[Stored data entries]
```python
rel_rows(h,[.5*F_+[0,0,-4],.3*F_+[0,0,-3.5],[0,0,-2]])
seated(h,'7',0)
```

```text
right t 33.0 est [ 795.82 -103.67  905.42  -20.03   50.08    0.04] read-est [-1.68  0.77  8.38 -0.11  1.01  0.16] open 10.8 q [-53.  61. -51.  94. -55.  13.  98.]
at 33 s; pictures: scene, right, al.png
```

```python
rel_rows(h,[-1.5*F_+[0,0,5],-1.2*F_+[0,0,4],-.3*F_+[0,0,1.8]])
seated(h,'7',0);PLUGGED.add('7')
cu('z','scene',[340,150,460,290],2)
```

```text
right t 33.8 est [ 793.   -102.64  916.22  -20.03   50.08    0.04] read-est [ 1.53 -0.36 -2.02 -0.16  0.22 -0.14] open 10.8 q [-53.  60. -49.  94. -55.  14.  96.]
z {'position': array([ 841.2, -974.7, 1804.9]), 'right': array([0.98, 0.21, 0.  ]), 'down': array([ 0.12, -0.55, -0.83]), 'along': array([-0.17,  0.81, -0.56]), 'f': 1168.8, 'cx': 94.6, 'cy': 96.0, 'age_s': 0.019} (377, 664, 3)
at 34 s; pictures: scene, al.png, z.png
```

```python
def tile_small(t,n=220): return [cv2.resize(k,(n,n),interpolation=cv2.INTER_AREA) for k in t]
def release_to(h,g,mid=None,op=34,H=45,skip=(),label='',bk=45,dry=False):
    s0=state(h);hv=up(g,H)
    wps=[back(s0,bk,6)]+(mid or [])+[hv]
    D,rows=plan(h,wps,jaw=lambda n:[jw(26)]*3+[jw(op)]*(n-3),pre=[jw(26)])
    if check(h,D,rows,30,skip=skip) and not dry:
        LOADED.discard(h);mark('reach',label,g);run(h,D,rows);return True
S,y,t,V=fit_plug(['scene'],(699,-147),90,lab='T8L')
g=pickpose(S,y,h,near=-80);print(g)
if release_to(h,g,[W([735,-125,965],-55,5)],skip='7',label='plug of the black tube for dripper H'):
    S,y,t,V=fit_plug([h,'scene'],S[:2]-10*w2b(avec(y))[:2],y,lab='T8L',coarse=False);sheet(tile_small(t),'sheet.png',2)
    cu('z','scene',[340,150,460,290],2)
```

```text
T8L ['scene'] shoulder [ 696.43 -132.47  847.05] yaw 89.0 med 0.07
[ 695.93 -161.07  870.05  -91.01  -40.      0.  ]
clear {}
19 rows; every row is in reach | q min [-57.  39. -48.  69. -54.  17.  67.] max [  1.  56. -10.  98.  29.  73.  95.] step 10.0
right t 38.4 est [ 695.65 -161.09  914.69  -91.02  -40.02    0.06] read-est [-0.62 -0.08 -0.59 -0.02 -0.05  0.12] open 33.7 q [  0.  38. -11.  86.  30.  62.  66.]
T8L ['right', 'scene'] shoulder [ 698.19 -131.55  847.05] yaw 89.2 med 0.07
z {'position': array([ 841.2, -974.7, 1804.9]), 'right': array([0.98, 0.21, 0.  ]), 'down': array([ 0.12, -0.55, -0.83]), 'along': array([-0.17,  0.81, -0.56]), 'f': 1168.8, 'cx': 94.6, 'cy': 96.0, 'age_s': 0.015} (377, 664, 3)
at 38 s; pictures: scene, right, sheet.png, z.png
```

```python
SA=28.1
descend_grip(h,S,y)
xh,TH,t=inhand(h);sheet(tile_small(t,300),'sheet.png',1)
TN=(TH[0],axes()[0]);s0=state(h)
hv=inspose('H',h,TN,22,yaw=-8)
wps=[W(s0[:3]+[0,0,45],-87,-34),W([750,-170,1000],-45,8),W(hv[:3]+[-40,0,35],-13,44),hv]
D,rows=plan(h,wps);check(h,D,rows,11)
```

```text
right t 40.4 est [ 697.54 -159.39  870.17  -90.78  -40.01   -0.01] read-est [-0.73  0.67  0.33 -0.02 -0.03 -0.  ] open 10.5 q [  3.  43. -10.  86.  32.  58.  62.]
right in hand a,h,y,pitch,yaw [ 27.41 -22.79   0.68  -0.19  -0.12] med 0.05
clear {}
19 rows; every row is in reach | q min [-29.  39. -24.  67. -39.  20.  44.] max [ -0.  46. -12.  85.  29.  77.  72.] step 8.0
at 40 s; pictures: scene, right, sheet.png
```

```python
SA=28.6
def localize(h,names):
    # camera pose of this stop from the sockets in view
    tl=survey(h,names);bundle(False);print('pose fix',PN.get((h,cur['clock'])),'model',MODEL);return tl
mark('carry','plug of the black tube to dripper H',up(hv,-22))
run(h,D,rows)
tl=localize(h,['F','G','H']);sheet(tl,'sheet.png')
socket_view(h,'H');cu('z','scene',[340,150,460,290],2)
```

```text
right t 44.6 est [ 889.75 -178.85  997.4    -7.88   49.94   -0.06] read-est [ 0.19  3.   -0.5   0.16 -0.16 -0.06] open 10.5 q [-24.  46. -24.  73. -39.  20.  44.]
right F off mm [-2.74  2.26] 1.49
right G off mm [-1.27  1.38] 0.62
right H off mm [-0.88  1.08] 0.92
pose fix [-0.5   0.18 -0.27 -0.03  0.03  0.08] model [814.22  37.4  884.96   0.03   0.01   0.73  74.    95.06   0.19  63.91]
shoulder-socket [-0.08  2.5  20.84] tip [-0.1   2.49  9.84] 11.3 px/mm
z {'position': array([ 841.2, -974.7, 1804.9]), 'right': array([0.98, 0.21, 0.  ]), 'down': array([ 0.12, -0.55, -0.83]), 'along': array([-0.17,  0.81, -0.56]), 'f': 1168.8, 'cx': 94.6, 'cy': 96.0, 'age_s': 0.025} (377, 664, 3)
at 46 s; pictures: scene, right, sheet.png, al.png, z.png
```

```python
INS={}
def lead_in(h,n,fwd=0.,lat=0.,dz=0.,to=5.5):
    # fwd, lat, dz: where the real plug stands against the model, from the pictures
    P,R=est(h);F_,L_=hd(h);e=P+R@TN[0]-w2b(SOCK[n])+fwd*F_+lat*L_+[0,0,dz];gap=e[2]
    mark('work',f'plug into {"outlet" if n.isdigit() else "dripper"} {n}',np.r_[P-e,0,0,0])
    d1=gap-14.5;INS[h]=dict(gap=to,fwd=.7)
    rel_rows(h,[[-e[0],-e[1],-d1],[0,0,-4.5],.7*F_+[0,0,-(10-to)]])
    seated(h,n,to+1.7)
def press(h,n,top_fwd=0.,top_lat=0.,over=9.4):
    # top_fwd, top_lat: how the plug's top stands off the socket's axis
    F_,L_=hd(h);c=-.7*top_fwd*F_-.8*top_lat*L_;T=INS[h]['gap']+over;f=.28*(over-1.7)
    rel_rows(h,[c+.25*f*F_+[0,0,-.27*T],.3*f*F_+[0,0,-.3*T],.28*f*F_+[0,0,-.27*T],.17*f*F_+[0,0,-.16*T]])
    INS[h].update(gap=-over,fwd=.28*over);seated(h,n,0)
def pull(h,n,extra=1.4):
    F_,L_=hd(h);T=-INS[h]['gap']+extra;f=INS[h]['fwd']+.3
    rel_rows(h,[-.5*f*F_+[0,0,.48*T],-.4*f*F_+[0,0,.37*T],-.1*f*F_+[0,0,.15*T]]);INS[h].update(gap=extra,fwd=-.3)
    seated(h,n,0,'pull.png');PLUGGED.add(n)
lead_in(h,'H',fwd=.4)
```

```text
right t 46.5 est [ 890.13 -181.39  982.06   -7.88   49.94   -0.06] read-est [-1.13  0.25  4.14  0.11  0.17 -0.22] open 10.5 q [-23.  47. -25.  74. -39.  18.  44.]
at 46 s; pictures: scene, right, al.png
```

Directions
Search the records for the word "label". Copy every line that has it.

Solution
def release_to(h,g,mid=None,op=34,H=45,skip=(),label='',bk=45,dry=False):
        LOADED.discard(h);mark('reach',label,g);run(h,D,rows);return True
if release_to(h,g,[W([735,-125,965],-55,5)],skip='7',label='plug of the black tube for dripper H'):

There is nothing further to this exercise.